The levels of female hormones change drastically with age. Hormones are usually present at birth, increase during puberty and pregnancy, and then decrease as women approach menopause. The results of decreased hormone levels include both infertility and uncomfortable symptoms such as hot flashes and headaches. Thus, many aging women try to replace the fading hormones with manufactured substitutes for estrogen and progesterone, which can also be used in different forms to prevent pregnancy during the childbearing years.

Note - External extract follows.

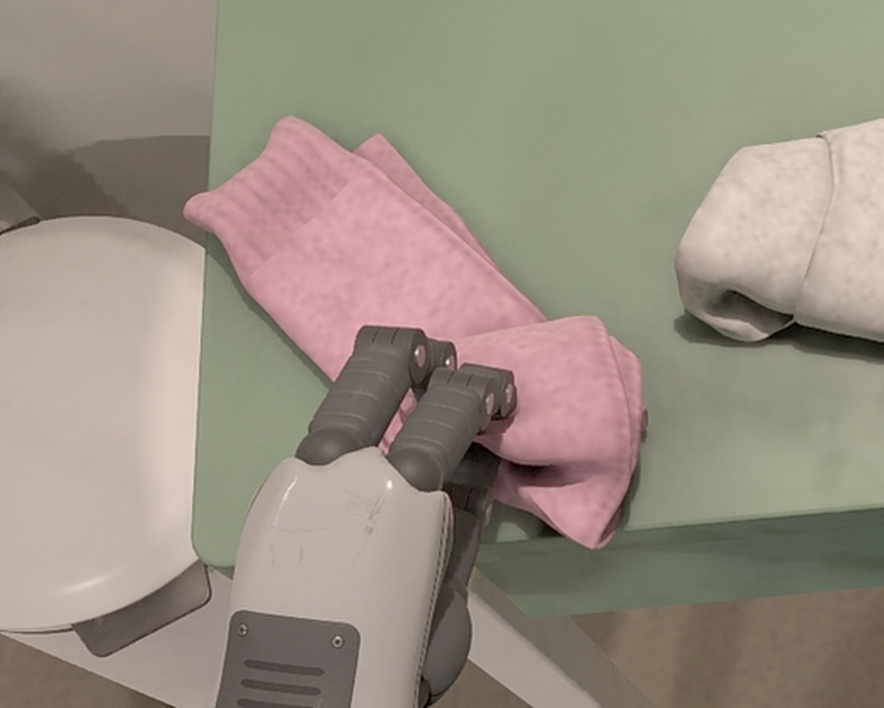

Female hormones are present from birth, causing some babies — male or female — to have enlarged breasts during infancy. This may be a result of estrogen passing from the mother to the baby through the placenta, or it could be caused by the baby’s own body making prolactin in response to the sudden drop of estrogen from its body once the umbilical cord is cut. Some baby girls experience occasional breast enlargement for the first couple years of life, showing that hormones affect their life early on.

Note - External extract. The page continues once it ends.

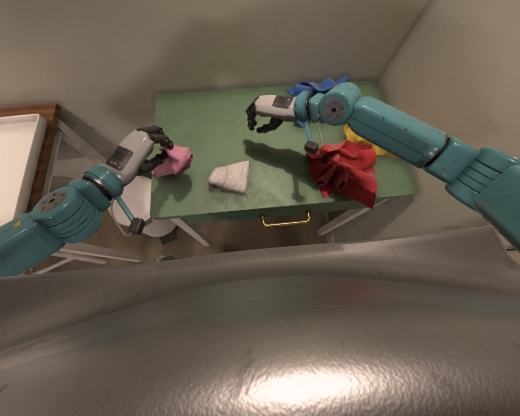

During puberty, the hypothalamus produces the gonadotrophin-releasing hormone, which in turn signals to the pituitary gland to release additional hormones. These include the luteinizing hormone (LH) and the follicle-stimulating hormone (FSH), both of which stimulate the ovaries to make additional hormones. The most well-known female hormones produced by the ovaries are estrogen and progesterone, which assist LH and FSH in regulating the menstrual cycle. These hormones increase the levels of estrogen just before ovulation, and then increase the levels of progesterone for about two weeks afterward. When the released egg is not fertilized, the progesterone level drops, which makes the uterine lining begin to shed in what is called menstruation.
Pregnancy and female hormones go hand-in-hand, as the lack of the usual drop in progesterone does not occur when a woman gets pregnant, which is why her period never shows up during that cycle. Instead, human chorionic gonadotrophin (hCG) signals to the ovaries to make more progesterone and estrogen, though the placenta usually takes over this job just before the second trimester. The results of higher levels of these female hormones are increased blood supply, a thicker uterine lining, and uterine muscles that are relaxed enough to grow with the unborn baby. While prolactin increases to make breast milk just before the birth of the baby, both estrogen and progesterone levels drop suddenly after the birth, sometimes resulting in postpartum depression. These female hormones start to decrease even more as menopause approaches.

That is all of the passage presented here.